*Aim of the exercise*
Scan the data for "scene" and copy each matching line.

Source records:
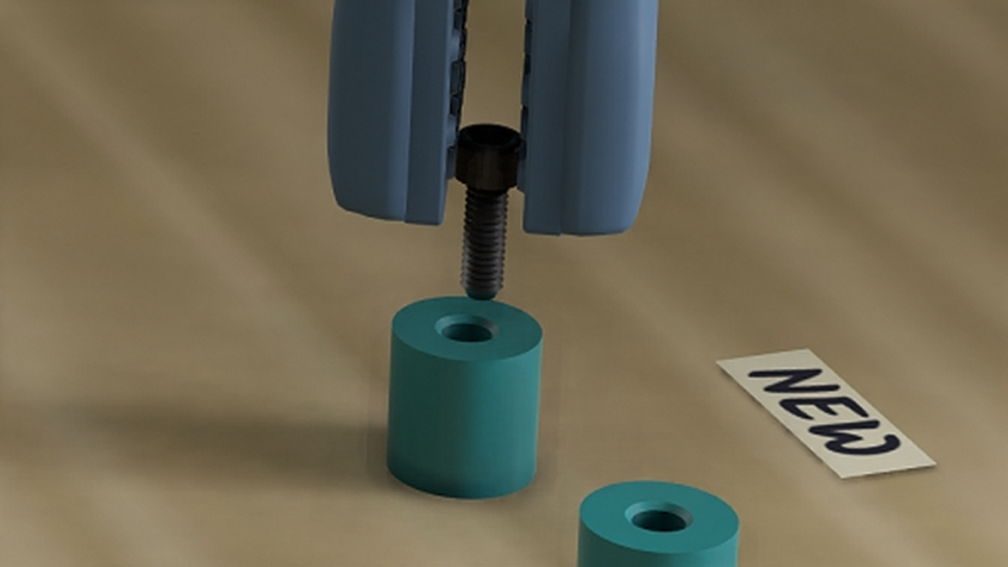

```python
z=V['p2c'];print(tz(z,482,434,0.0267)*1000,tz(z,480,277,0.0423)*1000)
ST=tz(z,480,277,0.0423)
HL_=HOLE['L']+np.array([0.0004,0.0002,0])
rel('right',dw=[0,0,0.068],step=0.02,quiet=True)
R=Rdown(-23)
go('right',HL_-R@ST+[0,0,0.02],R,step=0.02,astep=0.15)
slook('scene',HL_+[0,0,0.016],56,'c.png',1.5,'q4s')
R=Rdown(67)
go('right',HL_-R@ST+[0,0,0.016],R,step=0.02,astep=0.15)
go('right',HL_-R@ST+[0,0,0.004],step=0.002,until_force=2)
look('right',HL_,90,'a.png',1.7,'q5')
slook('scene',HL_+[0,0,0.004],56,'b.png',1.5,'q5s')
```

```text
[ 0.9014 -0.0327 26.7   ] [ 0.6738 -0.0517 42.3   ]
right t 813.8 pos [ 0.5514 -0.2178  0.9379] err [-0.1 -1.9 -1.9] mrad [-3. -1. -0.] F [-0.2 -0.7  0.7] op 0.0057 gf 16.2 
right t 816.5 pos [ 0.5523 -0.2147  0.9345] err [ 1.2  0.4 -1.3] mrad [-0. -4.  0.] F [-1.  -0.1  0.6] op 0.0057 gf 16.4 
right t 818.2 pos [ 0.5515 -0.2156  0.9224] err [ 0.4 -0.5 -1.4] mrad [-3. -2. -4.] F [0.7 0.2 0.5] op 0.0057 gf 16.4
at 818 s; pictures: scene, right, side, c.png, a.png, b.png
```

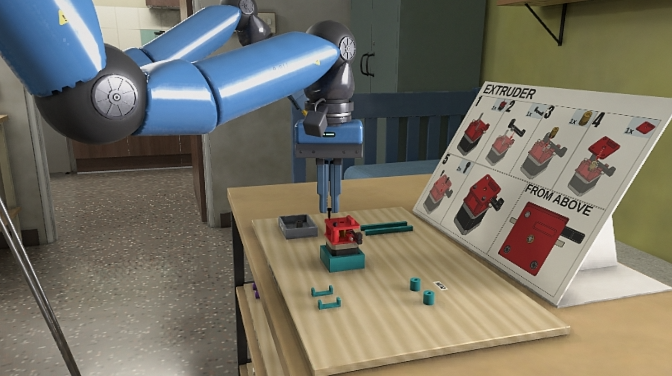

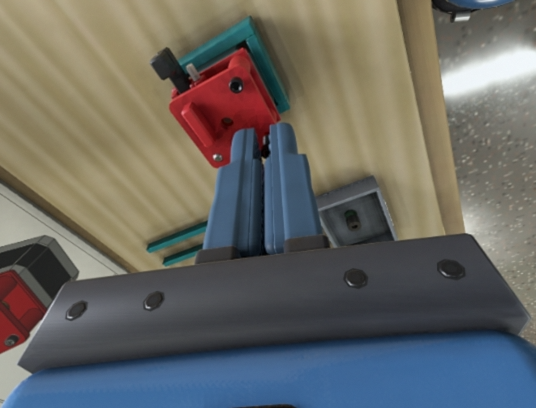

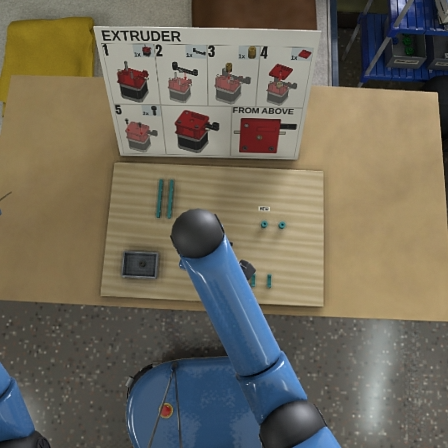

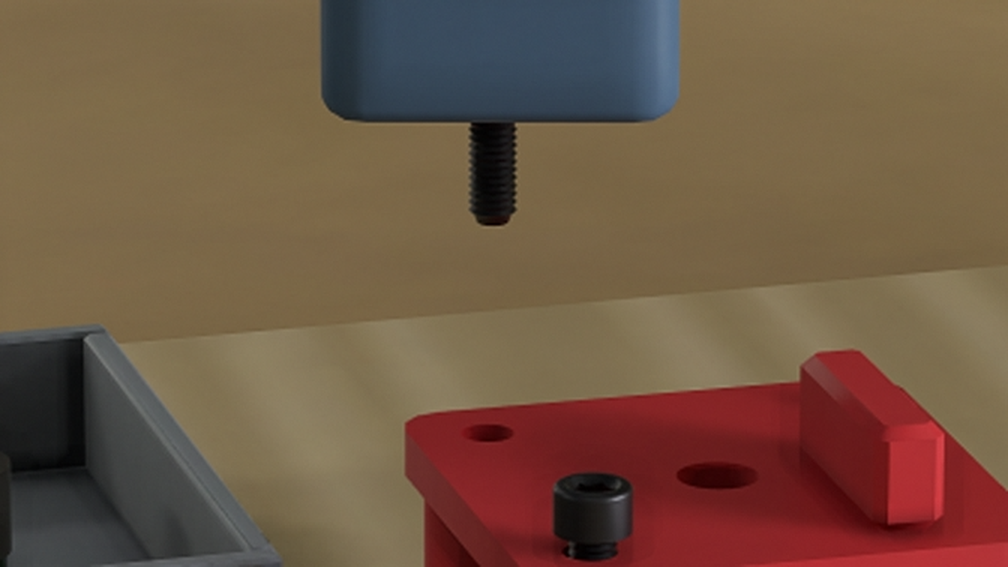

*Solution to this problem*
slook('scene',HL_+[0,0,0.016],56,'c.png',1.5,'q4s')
slook('scene',HL_+[0,0,0.004],56,'b.png',1.5,'q5s')
at 818 s; pictures: scene, right, side, c.png, a.png, b.png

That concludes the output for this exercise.